Co ciekawe Batman i Wojownicze Żółwie Ninja początkowo nawet nie wiedzą o swoim istnieniu – w końcu Nowy Jork jest dość daleko. Jak się zapewne domyślacie, niewiedza ta przyczyni się do jednego wielkiego nieporozumienia, wiążącego się ze słowem ,,kontra” w tytule animacji.

Źródło: cdn.vox-cdn.com
Batman kontra niesforne nastolatki
Ponieważ Leonardo, Donatello, Rafael i Michaelangelo to jednak równe chłopaki – i jak się okazuje, całkiem nieźle wyszkolone w sztukach walki – bohaterowie szybko decydują się na podjęcie współpracy. W końcu mają wspólny cel.
Nie jest to jednak proste, ponieważ zmutowanym żółwiom wyraźnie brakuje dyscypliny, co widać szczególnie wtedy, gdy obok pojawia się Batgirl. Batman zdecydowanie nie przywykł do niesubordynacji, zwariowanego i impulsywnego działania oraz kierowania się emocjami.

Źródło: images.squarespace-cdn.com
Crossover plus easter egg?
Batman kontra Wojownicze Żółwie Ninja ma bardzo prosty, aczkolwiek urokliwy dla fanów scenariusz. Złoczyńcy kradną poszczególne komponenty, by zbudować maszynę, za pomocą której Gotham stanie w obliczu upadku. Czy im się uda? Czy najsłynniejszy samotnik z Gotham będzie zdolny do podjęcia współpracy z nastoletnimi żółwiami? Tego oczywiście nie zdradzę. Powiem jedynie, że w jednej ze scen złoczyńcy zażywają pewien mutagenny specyfik, po którym zamieniają się w zwierzęta. Dość mocno skojarzyło mi się to z jednym z odcinków Batmana Przyszłości.
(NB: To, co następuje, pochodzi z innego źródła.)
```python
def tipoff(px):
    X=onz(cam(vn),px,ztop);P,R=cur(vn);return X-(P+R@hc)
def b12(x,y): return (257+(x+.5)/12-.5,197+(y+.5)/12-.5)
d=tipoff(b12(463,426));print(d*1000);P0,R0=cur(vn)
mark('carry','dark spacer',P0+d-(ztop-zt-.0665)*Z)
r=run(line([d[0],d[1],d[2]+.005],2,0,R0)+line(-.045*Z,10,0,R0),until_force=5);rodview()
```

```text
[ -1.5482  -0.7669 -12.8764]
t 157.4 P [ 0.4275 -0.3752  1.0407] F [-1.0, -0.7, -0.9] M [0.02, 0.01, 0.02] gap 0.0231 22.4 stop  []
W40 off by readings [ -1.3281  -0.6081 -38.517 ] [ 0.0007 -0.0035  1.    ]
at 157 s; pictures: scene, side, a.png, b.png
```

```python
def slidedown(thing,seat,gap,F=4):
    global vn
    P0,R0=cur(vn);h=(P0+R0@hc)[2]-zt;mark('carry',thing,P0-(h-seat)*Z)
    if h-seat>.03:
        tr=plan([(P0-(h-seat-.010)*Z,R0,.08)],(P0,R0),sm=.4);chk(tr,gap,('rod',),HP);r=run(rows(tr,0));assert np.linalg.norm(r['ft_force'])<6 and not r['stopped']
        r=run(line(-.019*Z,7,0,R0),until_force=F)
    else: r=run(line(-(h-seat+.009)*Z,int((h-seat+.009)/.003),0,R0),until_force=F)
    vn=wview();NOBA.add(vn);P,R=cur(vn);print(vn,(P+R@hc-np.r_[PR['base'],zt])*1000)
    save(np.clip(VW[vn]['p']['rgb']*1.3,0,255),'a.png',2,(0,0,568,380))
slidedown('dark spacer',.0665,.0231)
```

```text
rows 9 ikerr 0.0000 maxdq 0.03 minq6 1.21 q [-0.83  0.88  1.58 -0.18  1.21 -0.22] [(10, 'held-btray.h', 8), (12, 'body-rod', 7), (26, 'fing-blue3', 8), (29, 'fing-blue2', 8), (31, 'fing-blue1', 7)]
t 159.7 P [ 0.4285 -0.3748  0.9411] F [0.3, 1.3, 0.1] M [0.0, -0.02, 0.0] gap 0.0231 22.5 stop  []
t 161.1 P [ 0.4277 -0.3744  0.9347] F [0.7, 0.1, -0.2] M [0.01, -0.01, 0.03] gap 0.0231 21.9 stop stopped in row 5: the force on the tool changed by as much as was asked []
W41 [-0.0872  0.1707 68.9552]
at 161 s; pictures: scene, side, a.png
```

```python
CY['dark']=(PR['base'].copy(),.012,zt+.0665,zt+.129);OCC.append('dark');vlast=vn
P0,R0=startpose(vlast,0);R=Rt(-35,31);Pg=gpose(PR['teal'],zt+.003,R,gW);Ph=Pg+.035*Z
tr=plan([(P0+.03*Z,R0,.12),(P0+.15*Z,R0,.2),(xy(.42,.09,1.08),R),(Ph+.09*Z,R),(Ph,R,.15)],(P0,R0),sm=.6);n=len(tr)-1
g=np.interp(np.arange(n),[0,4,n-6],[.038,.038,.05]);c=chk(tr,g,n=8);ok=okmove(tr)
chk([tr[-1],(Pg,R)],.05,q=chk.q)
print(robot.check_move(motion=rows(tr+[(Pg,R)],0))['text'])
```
Źródło: 157630.smushcdn.com
Cowabunga, pizza i siła rodziny
Wojownicze Żółwie Ninja poza charakterystyczną bronią, kojarzą mi się przede wszystkim z pizzą i okrzykiem: „Cowabunga!”. Ku mojemu zachwytowi, oba te elementy zostały przez scenarzystów umieszczone w animacji. Alfred narzekający na to, że nastolatki zrezygnowały z możliwości wykwintnego posiłku na rzecz trywialnej pizzy to scena, której ewidentnie mi w życiu brakowało.
Batman kontra Żółwie Ninja opiera się głównie na sile rodziny, wzajemnym wsparciu, zaangażowaniu i determinacji. Kto wie, może po tym spotkaniu Bruce będzie podchodził do swoich podopiecznych nieco inaczej.

Źródło: traditionalanimation.com
Podsumowanie
Polecam tę animację każdemu, niezależnie od tego, czy lubicie Batmana, Żółwie Ninja albo zupełnie innych superbohaterów. Przyzwoity scenariusz, ładna kreska i sceny walki składają się na spójną produkcję, która z pewnością umili długi jesienny wieczór. Mam tylko jedno malutkie „ale”, a raczej uwagę. Niektóre sceny są dość brutalne, więc raczej nie oglądałabym Batman kontra Wojownicze Żółwie Ninja w obecności najmłodszych.